The period from the First World War to the Second World War was very difficult for Indian banking. Many banks collapsed due to economic instability, despite some indirect economic benefits from war-related activities. Between 1913 and 1918, at least 94 banks failed in India, showing the fragile condition of the banking sector during that time.
Post-Independence Banking in India
After India gained independence in 1947, the banking sector underwent major changes. Between 1938 and 1946, the number of bank branches increased rapidly to 3,469 and bank deposits rose to ₹962 crore. However, the partition of India in 1947 badly affected the economies of Punjab and West Bengal, causing serious disruption to banking operations for several months. Independence also marked the end of the laissez-faire system in Indian banking. The Government of India started taking an active role in economic development, and the Industrial Policy Resolution of 1948 introduced the concept of a mixed economy. This increased government involvement in important sectors such as banking and finance.
Several important reforms were introduced after independence. The Reserve Bank of India, which had been established in 1935, was nationalised on 1 January 1949 under the Reserve Bank of India (Transfer to Public Ownership) Act, 1948. In the same year, the Banking Regulation Act, 1949 was enacted, giving the RBI powers to regulate, inspect, and control banks in India. The Act also made it compulsory for banks to obtain RBI approval before opening new branches, and it prevented two banks from having common directors.
Bank Nationalisation in 1969
Although banking regulations had become stricter, most banks in India, except State Bank of India (SBI), were still privately owned during the 1950s and 1960s. By the 1960s, banking had become an important tool for supporting India’s economic development. At the same time, banks had become large employers, and discussions about nationalising banks gained momentum. Prime Minister Indira Gandhi strongly supported bank nationalisation to ensure that credit reached agriculture, small industries, and weaker sections of society.
On 19 July 1969, the Government of India nationalised 14 major commercial banks that had deposits of more than ₹50 crore.
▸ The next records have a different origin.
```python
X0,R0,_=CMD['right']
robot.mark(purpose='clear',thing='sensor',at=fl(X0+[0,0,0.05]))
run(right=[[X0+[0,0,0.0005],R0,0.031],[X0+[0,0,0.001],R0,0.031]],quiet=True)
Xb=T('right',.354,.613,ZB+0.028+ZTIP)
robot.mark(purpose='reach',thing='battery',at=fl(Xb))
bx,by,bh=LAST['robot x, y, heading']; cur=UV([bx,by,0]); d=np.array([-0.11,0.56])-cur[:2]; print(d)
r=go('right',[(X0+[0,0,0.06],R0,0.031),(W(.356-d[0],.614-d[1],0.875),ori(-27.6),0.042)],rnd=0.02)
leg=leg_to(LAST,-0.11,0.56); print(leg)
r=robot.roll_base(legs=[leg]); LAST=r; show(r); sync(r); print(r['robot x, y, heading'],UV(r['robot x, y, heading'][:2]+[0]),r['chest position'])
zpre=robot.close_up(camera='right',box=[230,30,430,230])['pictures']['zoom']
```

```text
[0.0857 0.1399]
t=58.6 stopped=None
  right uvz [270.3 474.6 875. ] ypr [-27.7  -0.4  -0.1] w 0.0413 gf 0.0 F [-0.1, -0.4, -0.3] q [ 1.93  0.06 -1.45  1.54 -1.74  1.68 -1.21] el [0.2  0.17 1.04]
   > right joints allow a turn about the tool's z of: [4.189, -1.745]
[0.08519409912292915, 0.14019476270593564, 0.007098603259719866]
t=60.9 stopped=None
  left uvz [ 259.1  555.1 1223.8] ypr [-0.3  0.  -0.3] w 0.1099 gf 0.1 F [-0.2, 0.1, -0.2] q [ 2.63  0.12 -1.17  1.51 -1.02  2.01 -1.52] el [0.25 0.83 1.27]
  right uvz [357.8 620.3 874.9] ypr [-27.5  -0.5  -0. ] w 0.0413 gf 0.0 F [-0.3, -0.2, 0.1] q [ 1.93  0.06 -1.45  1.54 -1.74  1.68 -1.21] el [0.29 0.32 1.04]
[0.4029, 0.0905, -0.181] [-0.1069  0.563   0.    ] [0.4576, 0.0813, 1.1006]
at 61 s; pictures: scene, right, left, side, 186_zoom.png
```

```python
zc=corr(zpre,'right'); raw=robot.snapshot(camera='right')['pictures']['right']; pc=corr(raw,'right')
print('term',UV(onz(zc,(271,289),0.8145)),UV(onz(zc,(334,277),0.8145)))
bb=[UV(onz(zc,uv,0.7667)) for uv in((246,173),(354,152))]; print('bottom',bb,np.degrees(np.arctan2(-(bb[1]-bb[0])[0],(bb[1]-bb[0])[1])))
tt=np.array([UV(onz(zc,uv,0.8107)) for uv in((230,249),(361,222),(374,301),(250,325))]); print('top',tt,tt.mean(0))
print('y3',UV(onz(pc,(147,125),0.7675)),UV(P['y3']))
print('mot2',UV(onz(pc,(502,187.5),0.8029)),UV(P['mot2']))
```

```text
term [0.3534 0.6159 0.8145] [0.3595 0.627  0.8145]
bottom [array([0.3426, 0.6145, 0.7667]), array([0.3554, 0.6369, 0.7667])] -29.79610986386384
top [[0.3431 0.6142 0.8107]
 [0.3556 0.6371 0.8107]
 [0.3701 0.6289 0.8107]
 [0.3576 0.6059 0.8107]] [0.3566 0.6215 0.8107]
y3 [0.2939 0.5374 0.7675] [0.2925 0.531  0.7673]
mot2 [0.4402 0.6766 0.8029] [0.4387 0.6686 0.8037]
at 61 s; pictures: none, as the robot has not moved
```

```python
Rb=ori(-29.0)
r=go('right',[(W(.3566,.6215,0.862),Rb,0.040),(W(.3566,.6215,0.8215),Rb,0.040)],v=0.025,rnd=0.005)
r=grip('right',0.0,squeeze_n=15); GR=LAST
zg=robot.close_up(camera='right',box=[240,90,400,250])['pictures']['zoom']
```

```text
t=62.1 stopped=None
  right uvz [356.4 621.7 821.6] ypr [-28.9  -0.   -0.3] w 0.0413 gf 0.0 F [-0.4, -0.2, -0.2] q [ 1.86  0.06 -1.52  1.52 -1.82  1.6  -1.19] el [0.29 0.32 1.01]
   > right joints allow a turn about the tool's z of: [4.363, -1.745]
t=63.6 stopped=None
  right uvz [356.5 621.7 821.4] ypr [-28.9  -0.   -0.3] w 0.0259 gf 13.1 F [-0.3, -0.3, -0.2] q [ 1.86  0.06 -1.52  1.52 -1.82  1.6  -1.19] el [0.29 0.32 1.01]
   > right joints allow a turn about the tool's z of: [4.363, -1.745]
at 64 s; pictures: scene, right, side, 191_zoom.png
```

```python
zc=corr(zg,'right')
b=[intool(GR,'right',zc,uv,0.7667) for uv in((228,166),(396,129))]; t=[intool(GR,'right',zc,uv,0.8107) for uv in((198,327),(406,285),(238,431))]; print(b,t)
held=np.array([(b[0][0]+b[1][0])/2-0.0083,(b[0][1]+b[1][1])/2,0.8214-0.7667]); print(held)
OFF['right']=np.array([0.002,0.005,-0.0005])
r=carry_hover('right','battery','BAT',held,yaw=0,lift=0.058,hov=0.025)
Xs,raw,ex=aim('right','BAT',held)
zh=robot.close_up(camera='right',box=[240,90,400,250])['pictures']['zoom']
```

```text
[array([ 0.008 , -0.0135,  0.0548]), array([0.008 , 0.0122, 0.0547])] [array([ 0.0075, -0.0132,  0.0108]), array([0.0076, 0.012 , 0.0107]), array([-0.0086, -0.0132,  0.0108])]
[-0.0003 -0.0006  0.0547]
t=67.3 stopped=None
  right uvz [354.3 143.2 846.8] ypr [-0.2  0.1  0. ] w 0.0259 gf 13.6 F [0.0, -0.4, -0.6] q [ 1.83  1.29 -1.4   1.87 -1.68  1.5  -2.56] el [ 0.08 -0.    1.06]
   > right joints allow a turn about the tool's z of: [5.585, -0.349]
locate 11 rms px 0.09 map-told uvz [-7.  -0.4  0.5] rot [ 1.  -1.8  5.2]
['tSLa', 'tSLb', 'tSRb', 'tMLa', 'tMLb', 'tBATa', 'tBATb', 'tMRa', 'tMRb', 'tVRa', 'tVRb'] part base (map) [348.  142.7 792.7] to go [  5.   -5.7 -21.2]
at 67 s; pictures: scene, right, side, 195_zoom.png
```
These banks controlled nearly 85% of the country’s total deposits. The nationalised banks were:
- Allahabad Bank (now merged with Indian Bank)
- Bank of Baroda
- Bank of India
- Bank of Maharashtra
- Central Bank of India
- Canara Bank
- Dena Bank
- Indian Bank
- Indian Overseas Bank
- Punjab National Bank
- Syndicate Bank
- UCO Bank
- Union Bank of India
- United Bank of India
Second Round of Nationalisation in 1980
In 1980, the Government of India nationalised six more commercial banks to gain greater control over the flow of credit in the economy. After this second phase of nationalisation, the government controlled around 91% of India’s banking business. The banks nationalised in 1980 were:
- Punjab and Sind Bank
- Vijaya Bank
- Oriental Bank of Commerce
- Corporation Bank
- Andhra Bank
- New Bank of India
Later, in 1993, New Bank of India was merged with Punjab National Bank, reducing the number of nationalised banks from 20 to 19. This was the first merger among nationalised banks in India.
Liberalisation and Banking Reforms in the 1990s
In the early 1990s, India adopted economic liberalisation policies, which brought major reforms to the banking sector. The government allowed the establishment of new private sector banks, popularly called “new generation banks.” These banks introduced modern technology and customer-friendly services into Indian banking. Important private banks established during this period included IndusInd Bank, Axis Bank (earlier UTI Bank), ICICI Bank, and HDFC Bank.
The reforms transformed Indian banking from the traditional “4-6-4” banking model into a technology-driven and customer-focused system. Banks introduced internet banking, ATMs, mobile banking, and retail banking products such as home loans, vehicle loans, and credit cards. Foreign investment norms were also gradually relaxed, allowing greater participation by foreign investors in Indian banks.
Mergers and Consolidation in Indian Banking
From the 2000s onwards, India witnessed major mergers and consolidation in the banking sector. ICICI Bank merged with its parent institutions in 2002. State Bank of India merged with State Bank of Saurashtra in 2008 and State Bank of Indore in 2010.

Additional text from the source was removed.